2. Crack Down on Cart Abandonment

If your business is plagued by high cart abandonment, you aren’t alone.

In fact, a staggering three-fourths of shoppers will leave any given site without completing their initial purchase.

Exit-intent campaigns are a way to provide your shoppers with an incentive to keep things moving. For example, tacking on a small discount or time-out message can do the trick.

Minimum managed to reduce their cart abandonment rate significant through an exit intent campaign like the following.

This business was able to win more sales and score sign-ups for their newsletter at the same time.

Discounts are particularly effective because unexpected costs at checkout (think: shipping, fees, taxes) represent one of the biggest reasons why people abandon their shopping carts in the first place. These sort pop-ups ensure that your traffic doesn’t bounce while also making them feel like they got a great deal.

3. Personalize Your Offers

Exit intent campaigns work in tandem with your on-site cookies which allow you to “follow” your visitors as they move from Point A to Point B.

By accepting cookies, brands can segment their visitors based on their behaviors including which pages they spend time on or whether or not they’ve been to your site before.

Want to offer a specific product discount? Give a freebie to a first-time or return visitor? Go for it. Here’s an example from Everlane of an exit-intent campaign targeting new customers.

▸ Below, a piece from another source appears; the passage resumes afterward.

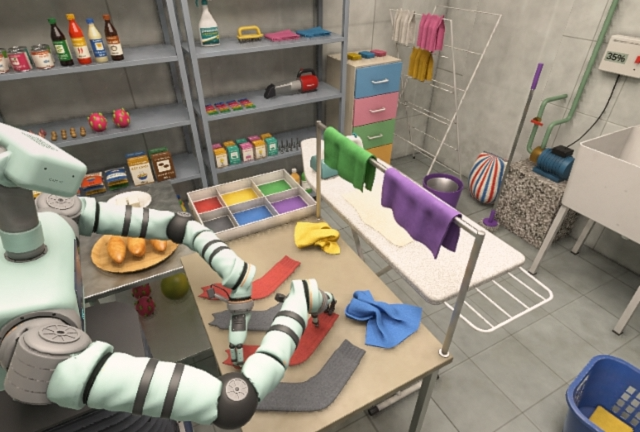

This tactic also allows you to segment your email opt-ins as well. In turn, you can send them personalized messages and offers in the future based on where they came from.

Exit-intent campaigns aren’t just about one-off purchases: they’re about creating long-term customers who you can sell to time and time again.

4. Promote Your Latest Offers or Content

Let’s say you have a fresh promotion or time-sensitive offer.

Customers old and new should know about it, right?

Time-sensitive campaigns and offers are a prime reason to hit your visitors with an exit-pop. Doing so serves as sort of a second chance to encourage visitors to see what you have to offer without being spammy about it. Here’s a great example from Casper. Casper deal

Shoppers are savvy and know that they’re being sold to. Offering context to your pop-up beyond “just because” is a smart move for appealing to their desire for a bargain while still being tasteful.

What Are The Best Practices of Exit Intent Campaigns?

We’re glad you asked!

Now that you have a taste of how exit-intent campaigns can increase conversions, the question remains: what’s the anatomy of an effective pop-up?

Here are some quick best practices to consider which ring true for just about any business or industry.

Keep your copy short. Pop-ups with fewer words traditionally convert more customers as they’re straightforward and are easier to digest at a glance. As noted by the examples throughout this post, be economical with your words.

Make your CTA loud and clear. Don’t simply ask your visitors to “Click here.” Note that high-performing calls-to-action not only boast custom text (“CLAIM NOW” or “YES, I WANT IT”), but also a clashing color scheme that immediately stands out. Bright, bold colors are always a safe bet.

Timing is relative. There is no “right” way to time your exit-intent campaigns. 10 seconds? 30 seconds? We recommend that you experiment based on your average time-on-page and bounce rate to see what garners the most response.

Here’s a perfectly-timed exit-intent abandonment pop that ticks all of the boxes above.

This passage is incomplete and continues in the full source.